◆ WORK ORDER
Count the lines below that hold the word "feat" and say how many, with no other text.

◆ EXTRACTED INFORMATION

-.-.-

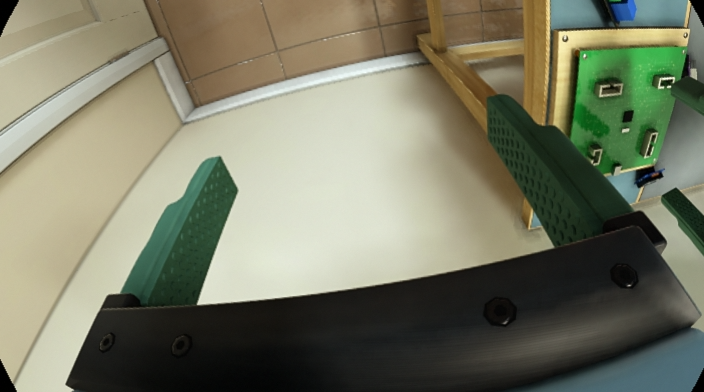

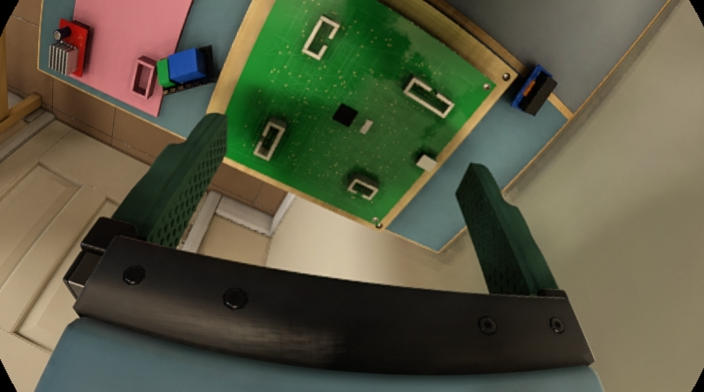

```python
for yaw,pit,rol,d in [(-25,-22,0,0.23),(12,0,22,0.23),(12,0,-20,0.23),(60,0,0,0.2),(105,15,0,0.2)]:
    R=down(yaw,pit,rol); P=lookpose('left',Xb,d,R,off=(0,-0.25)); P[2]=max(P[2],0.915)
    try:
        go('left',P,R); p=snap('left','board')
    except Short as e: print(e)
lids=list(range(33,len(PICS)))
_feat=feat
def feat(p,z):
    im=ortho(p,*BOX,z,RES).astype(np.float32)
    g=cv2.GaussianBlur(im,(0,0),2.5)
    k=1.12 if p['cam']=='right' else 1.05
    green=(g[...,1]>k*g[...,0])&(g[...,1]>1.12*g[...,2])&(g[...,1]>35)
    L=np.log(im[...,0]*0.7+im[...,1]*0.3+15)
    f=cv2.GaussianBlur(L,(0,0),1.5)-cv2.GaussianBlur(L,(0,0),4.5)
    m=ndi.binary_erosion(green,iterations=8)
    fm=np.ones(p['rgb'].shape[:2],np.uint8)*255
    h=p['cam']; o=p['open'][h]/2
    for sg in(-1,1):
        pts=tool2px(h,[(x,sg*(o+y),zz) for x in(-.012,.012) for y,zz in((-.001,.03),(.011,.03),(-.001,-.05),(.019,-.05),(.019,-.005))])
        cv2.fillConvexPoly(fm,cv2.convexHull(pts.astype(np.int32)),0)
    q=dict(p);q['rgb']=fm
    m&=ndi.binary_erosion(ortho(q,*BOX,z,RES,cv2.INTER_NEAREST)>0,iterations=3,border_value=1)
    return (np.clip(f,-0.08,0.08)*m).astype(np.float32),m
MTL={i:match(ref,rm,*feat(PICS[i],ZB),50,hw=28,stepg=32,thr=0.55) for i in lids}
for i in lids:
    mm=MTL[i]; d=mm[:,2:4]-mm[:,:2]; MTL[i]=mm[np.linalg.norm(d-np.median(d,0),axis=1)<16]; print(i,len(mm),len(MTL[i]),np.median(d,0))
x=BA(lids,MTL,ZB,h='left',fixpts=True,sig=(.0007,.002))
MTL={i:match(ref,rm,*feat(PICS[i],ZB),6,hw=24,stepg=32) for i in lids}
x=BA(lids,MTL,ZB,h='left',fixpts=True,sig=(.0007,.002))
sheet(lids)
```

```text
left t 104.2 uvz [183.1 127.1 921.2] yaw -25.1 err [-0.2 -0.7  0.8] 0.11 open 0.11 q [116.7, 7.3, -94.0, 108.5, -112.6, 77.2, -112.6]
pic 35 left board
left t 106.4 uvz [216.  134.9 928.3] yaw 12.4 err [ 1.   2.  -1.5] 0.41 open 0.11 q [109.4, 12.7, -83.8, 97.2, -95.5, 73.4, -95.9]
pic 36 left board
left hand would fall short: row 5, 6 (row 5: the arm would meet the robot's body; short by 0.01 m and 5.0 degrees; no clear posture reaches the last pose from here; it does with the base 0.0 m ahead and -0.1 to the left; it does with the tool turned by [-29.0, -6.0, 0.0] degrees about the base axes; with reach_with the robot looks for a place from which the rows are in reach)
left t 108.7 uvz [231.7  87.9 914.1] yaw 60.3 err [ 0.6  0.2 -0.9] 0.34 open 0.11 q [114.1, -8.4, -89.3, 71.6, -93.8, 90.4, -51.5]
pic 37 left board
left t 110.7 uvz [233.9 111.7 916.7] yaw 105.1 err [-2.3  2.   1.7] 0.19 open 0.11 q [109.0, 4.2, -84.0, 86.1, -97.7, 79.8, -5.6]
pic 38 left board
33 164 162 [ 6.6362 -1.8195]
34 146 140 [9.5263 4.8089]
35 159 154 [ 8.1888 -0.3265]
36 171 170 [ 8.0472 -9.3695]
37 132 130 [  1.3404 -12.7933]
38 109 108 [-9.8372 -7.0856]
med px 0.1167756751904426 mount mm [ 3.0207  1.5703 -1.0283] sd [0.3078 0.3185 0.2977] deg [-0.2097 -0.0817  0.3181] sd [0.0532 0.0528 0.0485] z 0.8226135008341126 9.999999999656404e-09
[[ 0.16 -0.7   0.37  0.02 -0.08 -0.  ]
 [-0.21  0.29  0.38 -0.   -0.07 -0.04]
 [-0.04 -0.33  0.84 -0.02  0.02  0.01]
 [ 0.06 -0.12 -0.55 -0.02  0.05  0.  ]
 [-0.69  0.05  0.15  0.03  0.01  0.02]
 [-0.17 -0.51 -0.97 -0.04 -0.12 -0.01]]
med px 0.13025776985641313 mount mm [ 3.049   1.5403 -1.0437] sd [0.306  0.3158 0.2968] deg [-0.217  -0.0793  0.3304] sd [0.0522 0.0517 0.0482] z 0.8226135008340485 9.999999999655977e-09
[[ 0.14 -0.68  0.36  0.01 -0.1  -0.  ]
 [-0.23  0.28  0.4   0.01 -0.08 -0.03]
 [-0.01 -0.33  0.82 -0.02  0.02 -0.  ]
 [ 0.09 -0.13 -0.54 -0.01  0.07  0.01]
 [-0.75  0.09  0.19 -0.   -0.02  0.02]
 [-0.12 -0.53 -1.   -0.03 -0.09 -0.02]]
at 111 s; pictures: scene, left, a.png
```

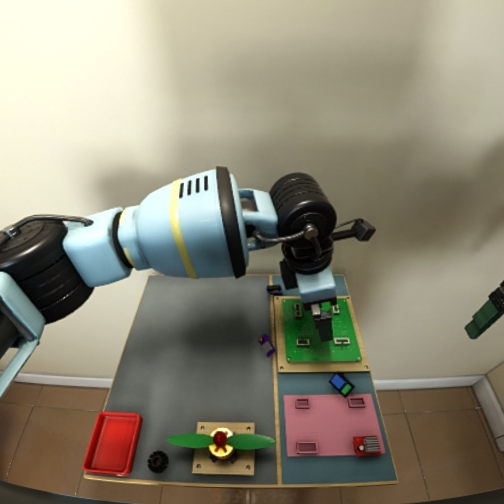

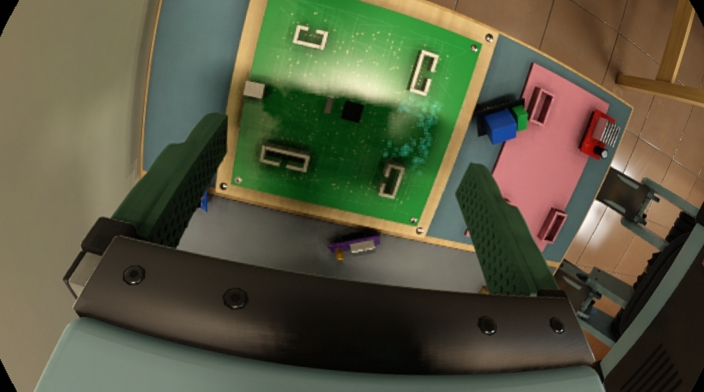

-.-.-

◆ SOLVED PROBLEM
4